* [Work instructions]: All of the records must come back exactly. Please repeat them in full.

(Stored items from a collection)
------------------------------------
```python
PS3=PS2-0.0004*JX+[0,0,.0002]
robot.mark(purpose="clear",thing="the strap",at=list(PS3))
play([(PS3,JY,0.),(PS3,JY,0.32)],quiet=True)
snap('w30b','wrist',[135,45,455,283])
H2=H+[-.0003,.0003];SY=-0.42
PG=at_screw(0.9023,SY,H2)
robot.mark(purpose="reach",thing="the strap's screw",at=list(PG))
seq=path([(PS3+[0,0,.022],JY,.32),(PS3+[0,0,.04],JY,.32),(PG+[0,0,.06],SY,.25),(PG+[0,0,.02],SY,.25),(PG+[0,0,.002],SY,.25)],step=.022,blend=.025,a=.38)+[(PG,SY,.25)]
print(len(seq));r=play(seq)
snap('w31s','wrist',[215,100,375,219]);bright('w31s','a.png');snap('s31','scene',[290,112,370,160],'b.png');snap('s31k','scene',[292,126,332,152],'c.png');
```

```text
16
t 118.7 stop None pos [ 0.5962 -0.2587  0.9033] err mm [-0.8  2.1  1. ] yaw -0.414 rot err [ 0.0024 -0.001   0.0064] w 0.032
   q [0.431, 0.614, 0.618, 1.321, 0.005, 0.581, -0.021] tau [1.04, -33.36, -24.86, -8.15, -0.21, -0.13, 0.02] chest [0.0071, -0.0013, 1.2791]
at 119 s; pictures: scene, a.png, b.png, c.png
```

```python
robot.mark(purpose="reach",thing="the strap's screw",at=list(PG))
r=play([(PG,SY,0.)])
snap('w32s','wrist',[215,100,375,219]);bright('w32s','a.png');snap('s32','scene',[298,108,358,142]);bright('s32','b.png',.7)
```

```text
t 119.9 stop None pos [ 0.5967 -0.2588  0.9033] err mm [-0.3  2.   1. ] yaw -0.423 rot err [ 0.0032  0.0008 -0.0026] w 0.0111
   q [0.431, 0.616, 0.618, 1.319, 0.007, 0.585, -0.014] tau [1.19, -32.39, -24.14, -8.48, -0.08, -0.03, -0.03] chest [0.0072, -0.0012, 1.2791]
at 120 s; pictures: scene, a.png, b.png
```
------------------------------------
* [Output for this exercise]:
```python
PS3=PS2-0.0004*JX+[0,0,.0002]
robot.mark(purpose="clear",thing="the strap",at=list(PS3))
play([(PS3,JY,0.),(PS3,JY,0.32)],quiet=True)
snap('w30b','wrist',[135,45,455,283])
H2=H+[-.0003,.0003];SY=-0.42
PG=at_screw(0.9023,SY,H2)
robot.mark(purpose="reach",thing="the strap's screw",at=list(PG))
seq=path([(PS3+[0,0,.022],JY,.32),(PS3+[0,0,.04],JY,.32),(PG+[0,0,.06],SY,.25),(PG+[0,0,.02],SY,.25),(PG+[0,0,.002],SY,.25)],step=.022,blend=.025,a=.38)+[(PG,SY,.25)]
print(len(seq));r=play(seq)
snap('w31s','wrist',[215,100,375,219]);bright('w31s','a.png');snap('s31','scene',[290,112,370,160],'b.png');snap('s31k','scene',[292,126,332,152],'c.png');
```

```text
16
t 118.7 stop None pos [ 0.5962 -0.2587  0.9033] err mm [-0.8  2.1  1. ] yaw -0.414 rot err [ 0.0024 -0.001   0.0064] w 0.032
   q [0.431, 0.614, 0.618, 1.321, 0.005, 0.581, -0.021] tau [1.04, -33.36, -24.86, -8.15, -0.21, -0.13, 0.02] chest [0.0071, -0.0013, 1.2791]
at 119 s; pictures: scene, a.png, b.png, c.png
```

```python
robot.mark(purpose="reach",thing="the strap's screw",at=list(PG))
r=play([(PG,SY,0.)])
snap('w32s','wrist',[215,100,375,219]);bright('w32s','a.png');snap('s32','scene',[298,108,358,142]);bright('s32','b.png',.7)
```

```text
t 119.9 stop None pos [ 0.5967 -0.2588  0.9033] err mm [-0.3  2.   1. ] yaw -0.423 rot err [ 0.0032  0.0008 -0.0026] w 0.0111
   q [0.431, 0.616, 0.618, 1.319, 0.007, 0.585, -0.014] tau [1.19, -32.39, -24.14, -8.48, -0.08, -0.03, -0.03] chest [0.0072, -0.0012, 1.2791]
at 120 s; pictures: scene, a.png, b.png
```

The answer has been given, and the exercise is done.